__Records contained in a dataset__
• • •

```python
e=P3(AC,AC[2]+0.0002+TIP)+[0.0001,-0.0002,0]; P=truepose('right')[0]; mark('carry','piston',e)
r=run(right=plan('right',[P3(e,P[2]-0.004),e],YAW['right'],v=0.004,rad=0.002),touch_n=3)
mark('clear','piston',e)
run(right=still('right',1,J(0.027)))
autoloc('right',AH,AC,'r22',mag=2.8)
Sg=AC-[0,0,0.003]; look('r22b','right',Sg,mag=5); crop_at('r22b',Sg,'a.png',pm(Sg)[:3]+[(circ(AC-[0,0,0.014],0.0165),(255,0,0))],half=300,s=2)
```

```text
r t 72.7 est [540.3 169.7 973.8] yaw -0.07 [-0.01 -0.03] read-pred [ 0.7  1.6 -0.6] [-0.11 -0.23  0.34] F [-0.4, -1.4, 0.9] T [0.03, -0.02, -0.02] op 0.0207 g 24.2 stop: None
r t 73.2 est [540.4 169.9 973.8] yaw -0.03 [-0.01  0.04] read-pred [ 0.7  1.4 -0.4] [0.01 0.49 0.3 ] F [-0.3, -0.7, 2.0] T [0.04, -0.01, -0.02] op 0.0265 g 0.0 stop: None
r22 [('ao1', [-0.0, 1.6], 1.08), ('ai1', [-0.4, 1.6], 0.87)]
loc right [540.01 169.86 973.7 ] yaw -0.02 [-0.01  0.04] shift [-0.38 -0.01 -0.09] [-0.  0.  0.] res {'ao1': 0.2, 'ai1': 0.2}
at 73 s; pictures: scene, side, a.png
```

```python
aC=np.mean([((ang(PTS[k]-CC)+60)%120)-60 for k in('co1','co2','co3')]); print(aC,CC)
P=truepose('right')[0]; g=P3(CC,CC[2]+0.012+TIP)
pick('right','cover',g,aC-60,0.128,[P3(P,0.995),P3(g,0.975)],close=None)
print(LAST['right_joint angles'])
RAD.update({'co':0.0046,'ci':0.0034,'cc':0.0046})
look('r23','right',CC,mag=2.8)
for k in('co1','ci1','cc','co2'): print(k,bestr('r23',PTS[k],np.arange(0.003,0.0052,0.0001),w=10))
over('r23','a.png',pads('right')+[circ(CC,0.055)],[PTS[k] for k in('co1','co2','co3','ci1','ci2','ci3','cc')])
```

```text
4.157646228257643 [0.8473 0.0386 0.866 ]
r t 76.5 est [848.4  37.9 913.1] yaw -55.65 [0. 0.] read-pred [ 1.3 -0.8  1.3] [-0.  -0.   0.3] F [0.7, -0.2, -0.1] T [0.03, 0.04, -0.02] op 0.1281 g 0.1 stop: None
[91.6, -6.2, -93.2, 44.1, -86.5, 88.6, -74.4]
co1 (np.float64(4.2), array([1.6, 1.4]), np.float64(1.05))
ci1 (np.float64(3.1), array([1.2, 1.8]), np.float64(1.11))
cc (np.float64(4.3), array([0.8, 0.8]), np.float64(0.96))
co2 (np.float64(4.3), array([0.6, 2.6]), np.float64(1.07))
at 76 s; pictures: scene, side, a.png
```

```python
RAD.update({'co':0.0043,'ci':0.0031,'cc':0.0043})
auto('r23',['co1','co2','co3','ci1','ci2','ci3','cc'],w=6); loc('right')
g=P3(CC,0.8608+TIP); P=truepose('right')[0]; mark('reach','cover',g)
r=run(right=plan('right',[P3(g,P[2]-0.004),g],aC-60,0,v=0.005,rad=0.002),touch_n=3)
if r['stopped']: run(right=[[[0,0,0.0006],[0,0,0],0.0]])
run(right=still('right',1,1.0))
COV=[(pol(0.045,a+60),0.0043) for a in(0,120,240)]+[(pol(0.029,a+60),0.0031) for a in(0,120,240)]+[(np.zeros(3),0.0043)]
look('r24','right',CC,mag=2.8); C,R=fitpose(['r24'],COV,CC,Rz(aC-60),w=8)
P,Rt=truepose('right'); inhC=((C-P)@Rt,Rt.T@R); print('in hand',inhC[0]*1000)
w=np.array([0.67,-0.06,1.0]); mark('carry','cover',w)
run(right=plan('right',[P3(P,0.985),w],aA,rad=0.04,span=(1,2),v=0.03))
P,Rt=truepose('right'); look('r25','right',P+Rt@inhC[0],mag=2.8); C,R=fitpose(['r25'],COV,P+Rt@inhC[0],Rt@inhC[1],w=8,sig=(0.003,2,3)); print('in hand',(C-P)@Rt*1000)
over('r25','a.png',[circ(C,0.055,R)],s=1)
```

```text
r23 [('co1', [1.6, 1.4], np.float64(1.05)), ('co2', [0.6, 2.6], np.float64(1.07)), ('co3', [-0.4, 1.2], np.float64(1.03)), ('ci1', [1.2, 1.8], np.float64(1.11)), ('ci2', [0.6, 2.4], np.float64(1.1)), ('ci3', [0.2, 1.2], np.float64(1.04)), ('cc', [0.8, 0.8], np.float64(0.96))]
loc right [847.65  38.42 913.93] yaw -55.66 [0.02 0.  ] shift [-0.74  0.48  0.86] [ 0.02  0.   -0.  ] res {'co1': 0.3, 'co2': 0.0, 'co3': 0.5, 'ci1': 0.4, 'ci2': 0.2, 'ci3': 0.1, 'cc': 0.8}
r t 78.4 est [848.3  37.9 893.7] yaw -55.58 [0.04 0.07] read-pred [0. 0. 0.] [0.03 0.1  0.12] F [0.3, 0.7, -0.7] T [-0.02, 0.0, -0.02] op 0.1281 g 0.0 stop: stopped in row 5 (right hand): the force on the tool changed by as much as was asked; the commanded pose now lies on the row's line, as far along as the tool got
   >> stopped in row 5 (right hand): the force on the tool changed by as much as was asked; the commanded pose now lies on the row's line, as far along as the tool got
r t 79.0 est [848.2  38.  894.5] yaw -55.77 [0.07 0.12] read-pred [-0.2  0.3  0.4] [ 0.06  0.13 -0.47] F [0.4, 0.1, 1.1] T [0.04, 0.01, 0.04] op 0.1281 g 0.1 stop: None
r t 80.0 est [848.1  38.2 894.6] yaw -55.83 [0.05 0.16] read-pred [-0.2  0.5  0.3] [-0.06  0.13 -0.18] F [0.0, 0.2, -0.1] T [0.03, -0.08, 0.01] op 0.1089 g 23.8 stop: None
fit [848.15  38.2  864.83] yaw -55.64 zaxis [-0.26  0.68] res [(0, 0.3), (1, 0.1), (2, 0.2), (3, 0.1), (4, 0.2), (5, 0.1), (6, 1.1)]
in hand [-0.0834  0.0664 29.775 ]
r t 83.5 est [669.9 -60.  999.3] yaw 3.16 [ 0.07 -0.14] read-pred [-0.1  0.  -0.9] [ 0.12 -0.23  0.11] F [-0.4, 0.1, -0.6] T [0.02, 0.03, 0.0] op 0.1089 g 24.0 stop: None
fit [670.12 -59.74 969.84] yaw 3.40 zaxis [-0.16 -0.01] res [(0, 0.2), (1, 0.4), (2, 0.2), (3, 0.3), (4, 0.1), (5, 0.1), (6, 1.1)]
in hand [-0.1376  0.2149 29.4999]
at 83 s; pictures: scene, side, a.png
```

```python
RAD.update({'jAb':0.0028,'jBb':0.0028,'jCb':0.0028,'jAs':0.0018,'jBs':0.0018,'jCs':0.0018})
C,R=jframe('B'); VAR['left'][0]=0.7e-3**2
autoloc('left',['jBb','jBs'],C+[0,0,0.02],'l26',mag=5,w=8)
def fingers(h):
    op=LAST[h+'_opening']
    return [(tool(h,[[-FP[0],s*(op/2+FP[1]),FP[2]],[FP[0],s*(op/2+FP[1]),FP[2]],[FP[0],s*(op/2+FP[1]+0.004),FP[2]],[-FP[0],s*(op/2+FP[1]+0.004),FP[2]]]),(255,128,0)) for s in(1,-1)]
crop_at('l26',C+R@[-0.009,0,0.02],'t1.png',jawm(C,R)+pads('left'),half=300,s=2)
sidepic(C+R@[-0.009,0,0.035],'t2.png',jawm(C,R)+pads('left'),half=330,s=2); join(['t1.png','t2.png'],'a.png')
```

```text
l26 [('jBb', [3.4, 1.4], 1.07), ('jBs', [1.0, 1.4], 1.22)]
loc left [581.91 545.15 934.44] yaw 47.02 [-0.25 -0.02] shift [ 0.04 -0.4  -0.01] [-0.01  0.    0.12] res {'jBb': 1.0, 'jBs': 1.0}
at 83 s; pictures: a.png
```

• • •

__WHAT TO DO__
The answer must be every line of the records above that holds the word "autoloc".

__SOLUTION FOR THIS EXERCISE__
autoloc('right',AH,AC,'r22',mag=2.8)
autoloc('left',['jBb','jBs'],C+[0,0,0.02],'l26',mag=5,w=8)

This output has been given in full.